Okay, I grant you some of what you stated...but usually, if the paint used in fill is same as crown paint, it is usually applied during the same pass thru process...a cost savings measure...and really, under normal circumstances, the only area that will "wear" which is what you brought up would be on the sole....that is the only area that would experience wear due to contact...which is why I asked you if you had actual sample cases where you confirmed a one year degradation difference as you stated...stating one year difference in wear is quite a bold statement.
So are you saying the welding process between clones and OEM are dramatically different?
I will grant you, the difference between plasma welding and standard welding is different....but not just due to strength issues, but also less weight involved which frees up weight to be distributed elsewhere along the head...but trust me, there are many OEMS that have equally good and bad welds as clones...to flat out say clone welds are inherently worse, is irresponsible.
Metals can be subjected to a process of precise heating over specific amounts of time to ordain the FINAL REAL mechanical properties of the metal in the specific part being made. While the science of heat treatment or post-forming treatment is very detailed, in short, the post-forming treatment of the metal is intended to cause the molecular structure of the metal to be changed in specific and predictable ways to achieve a variety of final mechanical and structural properties that may be more desired for the performance of the part.
For example, depending on the heat treatment followed, the tensile strength of 6-4 Titanium will range from 120,000 psi up to 170,000!! Or as another example, depending on the heat treatment process, 10-2-3 beta Titanium will range in tensile strength from 135,000 psi to 210,000 psi! Most clubmakers assume that 10-2-3 Beta Titanium will always have a much higher strength than 6-4 Titanium. This is not true unless you know the post-forming heat treatment process used.

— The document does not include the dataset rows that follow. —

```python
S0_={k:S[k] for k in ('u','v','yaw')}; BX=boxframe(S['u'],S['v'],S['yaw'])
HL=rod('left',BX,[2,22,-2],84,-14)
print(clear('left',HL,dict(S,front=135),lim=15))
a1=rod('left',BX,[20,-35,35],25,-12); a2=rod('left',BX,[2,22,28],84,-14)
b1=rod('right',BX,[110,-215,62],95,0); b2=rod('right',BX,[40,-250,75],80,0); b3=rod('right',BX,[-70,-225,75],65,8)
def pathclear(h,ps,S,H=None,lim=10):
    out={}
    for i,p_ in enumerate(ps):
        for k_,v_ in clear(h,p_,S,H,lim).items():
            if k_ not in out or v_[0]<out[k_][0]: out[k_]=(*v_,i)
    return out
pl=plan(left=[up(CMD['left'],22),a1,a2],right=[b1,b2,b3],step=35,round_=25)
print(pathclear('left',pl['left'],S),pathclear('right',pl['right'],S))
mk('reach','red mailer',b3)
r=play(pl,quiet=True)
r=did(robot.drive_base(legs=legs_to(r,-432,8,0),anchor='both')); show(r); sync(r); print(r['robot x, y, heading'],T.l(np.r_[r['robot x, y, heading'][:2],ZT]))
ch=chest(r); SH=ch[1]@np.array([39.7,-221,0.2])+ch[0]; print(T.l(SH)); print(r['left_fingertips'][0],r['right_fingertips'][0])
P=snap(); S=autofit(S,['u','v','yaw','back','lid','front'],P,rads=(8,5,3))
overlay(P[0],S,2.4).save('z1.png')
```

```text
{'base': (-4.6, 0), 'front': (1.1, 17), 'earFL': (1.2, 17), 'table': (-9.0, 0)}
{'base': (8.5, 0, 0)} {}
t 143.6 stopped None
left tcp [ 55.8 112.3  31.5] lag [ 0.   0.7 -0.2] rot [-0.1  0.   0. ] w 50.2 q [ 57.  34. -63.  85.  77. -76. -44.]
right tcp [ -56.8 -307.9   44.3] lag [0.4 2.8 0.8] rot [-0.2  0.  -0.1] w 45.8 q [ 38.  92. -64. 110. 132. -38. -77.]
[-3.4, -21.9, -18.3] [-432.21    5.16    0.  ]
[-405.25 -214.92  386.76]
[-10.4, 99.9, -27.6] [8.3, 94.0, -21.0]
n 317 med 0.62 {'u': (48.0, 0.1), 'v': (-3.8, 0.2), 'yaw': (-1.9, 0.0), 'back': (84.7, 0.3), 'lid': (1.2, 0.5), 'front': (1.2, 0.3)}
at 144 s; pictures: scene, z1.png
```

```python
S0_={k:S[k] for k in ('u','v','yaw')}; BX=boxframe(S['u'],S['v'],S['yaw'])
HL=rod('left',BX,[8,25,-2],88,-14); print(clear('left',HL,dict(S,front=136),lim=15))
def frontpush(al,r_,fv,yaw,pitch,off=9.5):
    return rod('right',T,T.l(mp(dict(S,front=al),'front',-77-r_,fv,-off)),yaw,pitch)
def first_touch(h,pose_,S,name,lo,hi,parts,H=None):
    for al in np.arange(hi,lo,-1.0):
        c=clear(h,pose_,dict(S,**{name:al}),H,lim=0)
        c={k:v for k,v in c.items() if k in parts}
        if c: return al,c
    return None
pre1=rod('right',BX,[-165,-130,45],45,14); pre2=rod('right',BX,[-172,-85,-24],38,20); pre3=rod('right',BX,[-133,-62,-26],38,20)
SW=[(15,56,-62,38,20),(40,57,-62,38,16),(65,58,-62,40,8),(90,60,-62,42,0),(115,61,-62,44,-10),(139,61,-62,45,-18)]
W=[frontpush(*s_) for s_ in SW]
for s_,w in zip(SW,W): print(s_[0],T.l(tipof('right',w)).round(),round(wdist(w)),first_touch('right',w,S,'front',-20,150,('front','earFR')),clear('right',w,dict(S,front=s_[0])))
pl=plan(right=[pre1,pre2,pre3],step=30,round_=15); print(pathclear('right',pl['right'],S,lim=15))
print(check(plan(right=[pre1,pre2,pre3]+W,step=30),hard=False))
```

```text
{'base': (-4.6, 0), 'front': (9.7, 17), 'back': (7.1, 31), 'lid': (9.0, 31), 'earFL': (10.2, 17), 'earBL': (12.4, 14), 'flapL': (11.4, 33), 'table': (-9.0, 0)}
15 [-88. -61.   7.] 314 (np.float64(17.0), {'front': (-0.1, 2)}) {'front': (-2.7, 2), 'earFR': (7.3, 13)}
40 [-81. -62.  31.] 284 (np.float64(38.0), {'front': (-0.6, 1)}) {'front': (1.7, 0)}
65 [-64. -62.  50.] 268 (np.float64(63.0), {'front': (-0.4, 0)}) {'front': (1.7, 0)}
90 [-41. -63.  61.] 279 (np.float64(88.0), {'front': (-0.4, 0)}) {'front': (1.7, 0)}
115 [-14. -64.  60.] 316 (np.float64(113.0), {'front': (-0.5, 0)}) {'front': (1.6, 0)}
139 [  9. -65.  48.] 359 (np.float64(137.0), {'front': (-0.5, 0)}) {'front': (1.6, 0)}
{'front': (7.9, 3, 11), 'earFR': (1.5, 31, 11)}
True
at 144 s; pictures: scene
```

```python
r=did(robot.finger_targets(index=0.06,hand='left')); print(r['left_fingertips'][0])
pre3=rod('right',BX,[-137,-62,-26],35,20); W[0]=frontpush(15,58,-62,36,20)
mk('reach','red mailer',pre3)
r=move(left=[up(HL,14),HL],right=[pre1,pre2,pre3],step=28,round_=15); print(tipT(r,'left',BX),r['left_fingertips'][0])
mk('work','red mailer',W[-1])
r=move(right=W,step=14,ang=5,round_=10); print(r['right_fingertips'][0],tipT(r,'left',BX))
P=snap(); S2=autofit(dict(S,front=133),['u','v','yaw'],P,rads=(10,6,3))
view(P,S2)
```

The same is true for all of the Titanium alloys used in the manufacture of wood heads. Therefore, it is IMPOSSIBLE without knowing the heat treatment procedure to know what any mechanical property of any Titanium alloy will be in the end product. As a result, heat treatment or post-forming treatment procedures are a CRITICAL part of the designer's and the foundry's responsibility to ensure the performance of the wood head's parts are properly created.
Heat Treatment of a Titanium wood head will affect each and every mechanical property in addition to the one example mentioned in the previous paragraph. Because each of the properties plays its own important role in the manufacture and ultimate performance of a Titanium wood head, a high quality head not only requires a good design but excellent control on the processing of the materials used in its creation. This is one reason you can see the price of titanium club heads constructed of the same alloys vary considerably. Heat treating is as much or more important than using a specific titanium alloy.